A desconhecida da festa e seu jogo mais sujo

Tudo indicava que aquela tarde ia ser, no mínimo, diferente. O clima colaborava: nem calor demais nem aquela brisa chata que obriga a procurar um agasalho. Os drinks eram preparados sozinhos e desciam quase sem esforço, e a varanda da casa de Damián foi se enchendo de gente que eu não conhecia, mas de quem logo gostei.

Não era exatamente a música que eu teria escolhido. Faltavam os graves que eu gosto, aqueles que batem no peito. Ainda assim, havia uma boa energia. À medida que a tarde caía e os copos iam esvaziando, algo parecido com um ritual se instalava entre os corpos que se moviam com torpeza ao ritmo de músicas com letras insinuantes.

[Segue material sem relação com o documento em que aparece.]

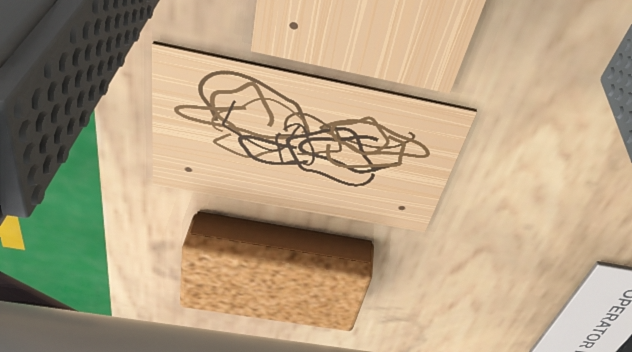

Foi inevitável reparar nela. Estava encostada no guarda-corpo, rindo de algo que a amiga lhe dizia, e seu decote deixava ver o suficiente para que alguém quisesse ver mais. Tinha quadris que balançavam com uma cadência hipnótica toda vez que mudava o peso de um pé para o outro. Seu rosto, redondo e de lábios grossos, atraía meus olhares que iam ficando, copo após copo, cada vez menos disfarçados.

Esperei o momento. Durante uma música mais calma, quando a amiga dela se afastou em direção à mesa das bebidas, me aproximei e me apresentei. Ela não fez cara feia nem inventou uma desculpa para escapar. Com certo alívio notei que, ao menos em princípio, estava receptiva.

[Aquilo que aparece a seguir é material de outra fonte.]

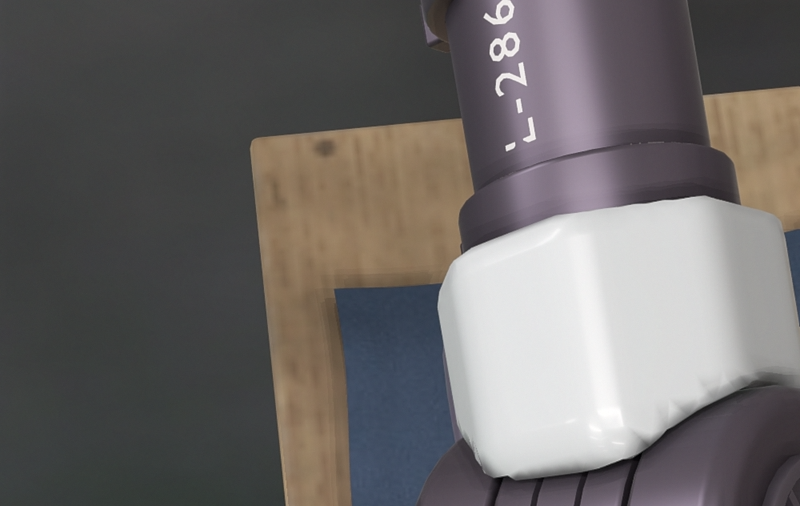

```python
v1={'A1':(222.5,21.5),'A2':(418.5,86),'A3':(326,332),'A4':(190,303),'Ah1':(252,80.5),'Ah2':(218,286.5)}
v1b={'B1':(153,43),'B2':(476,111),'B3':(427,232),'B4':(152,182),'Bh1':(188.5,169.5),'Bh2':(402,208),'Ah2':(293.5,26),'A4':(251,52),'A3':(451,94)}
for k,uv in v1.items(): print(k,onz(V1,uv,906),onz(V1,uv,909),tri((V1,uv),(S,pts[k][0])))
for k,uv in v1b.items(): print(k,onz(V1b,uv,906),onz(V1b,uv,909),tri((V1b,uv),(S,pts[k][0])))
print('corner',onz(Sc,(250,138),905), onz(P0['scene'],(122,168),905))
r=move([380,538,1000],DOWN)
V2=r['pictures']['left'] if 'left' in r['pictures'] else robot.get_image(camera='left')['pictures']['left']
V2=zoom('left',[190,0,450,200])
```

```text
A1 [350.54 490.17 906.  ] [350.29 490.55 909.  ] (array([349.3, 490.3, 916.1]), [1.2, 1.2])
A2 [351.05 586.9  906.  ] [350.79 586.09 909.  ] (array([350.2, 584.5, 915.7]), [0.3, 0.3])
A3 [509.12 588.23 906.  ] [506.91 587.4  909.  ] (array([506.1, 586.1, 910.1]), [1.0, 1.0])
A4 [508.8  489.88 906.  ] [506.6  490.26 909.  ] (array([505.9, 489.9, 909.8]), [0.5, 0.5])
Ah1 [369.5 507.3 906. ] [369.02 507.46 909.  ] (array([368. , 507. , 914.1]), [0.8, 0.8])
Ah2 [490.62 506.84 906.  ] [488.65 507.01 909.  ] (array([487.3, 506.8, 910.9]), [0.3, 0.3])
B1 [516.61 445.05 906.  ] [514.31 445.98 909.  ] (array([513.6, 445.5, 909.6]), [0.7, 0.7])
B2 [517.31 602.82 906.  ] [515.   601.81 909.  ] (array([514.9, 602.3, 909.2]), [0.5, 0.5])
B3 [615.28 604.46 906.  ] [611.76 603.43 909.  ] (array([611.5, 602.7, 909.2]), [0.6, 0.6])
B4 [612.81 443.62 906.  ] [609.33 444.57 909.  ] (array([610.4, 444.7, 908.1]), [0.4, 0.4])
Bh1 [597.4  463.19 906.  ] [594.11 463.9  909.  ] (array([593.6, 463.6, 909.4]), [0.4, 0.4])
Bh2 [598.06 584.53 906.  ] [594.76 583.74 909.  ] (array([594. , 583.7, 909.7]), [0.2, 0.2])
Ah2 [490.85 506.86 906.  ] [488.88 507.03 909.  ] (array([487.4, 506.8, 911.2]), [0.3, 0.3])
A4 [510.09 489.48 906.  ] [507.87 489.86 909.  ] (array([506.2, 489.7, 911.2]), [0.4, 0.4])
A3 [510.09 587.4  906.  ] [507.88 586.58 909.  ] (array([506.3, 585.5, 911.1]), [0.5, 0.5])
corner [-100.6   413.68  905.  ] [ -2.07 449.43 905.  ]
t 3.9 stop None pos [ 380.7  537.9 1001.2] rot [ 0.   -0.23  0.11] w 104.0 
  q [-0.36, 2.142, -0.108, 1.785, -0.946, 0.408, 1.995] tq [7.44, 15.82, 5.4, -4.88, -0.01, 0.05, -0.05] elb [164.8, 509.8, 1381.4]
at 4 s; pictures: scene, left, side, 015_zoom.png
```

—Bruna —disse ela, estendendo a mão com uma formalidade que não combinava com o ambiente.

—Prazer, Bruna.

Vieram as perguntas de sempre, aquelas que a gente faz para ganhar tempo antes de se animar para algo mais fundo. Com o que eu trabalhava, de onde vinha, como conhecia Damián. O álcool nos ajudava a pular as pausas incômodas. Houve aproximações, alguma dança desengonçada, um flerte que ia esquentando sem que nenhum dos dois dissesse isso em voz alta.

A amiga dela já tinha se perdido no meio do burburinho. Os meus também, vai saber onde. Ficamos os dois num canto da varanda, cada vez mais perto, como se o resto da festa tivesse se apagado.

Lembro que fiz a primeira tentativa de beijo e ela desviou com a habilidade de uma jogadora profissional, virando só um pouco o rosto. Ri, resignado, e acho que aquele sorriso a desarmou, porque foi ela quem depois aproximou a boca da minha. Assim começou um beijo lento, úmido, com gosto de rum e de algo doce que eu não soube identificar.

—Você mora longe? —me perguntou contra os meus lábios.

—Dez minutos de táxi.

—Chama um.

***

Vou pular a viagem, os amassos no banco de trás e a vergonha do motorista nos olhando pelo retrovisor, para chegar ao momento que realmente importa. Tem uma coisa que eu quase nunca confesso: certas bebidas, sobretudo as que eu misturo sem medida, me provocam um efeito laxante que aparece sem aviso. Aquela noite foi um exemplo de manual.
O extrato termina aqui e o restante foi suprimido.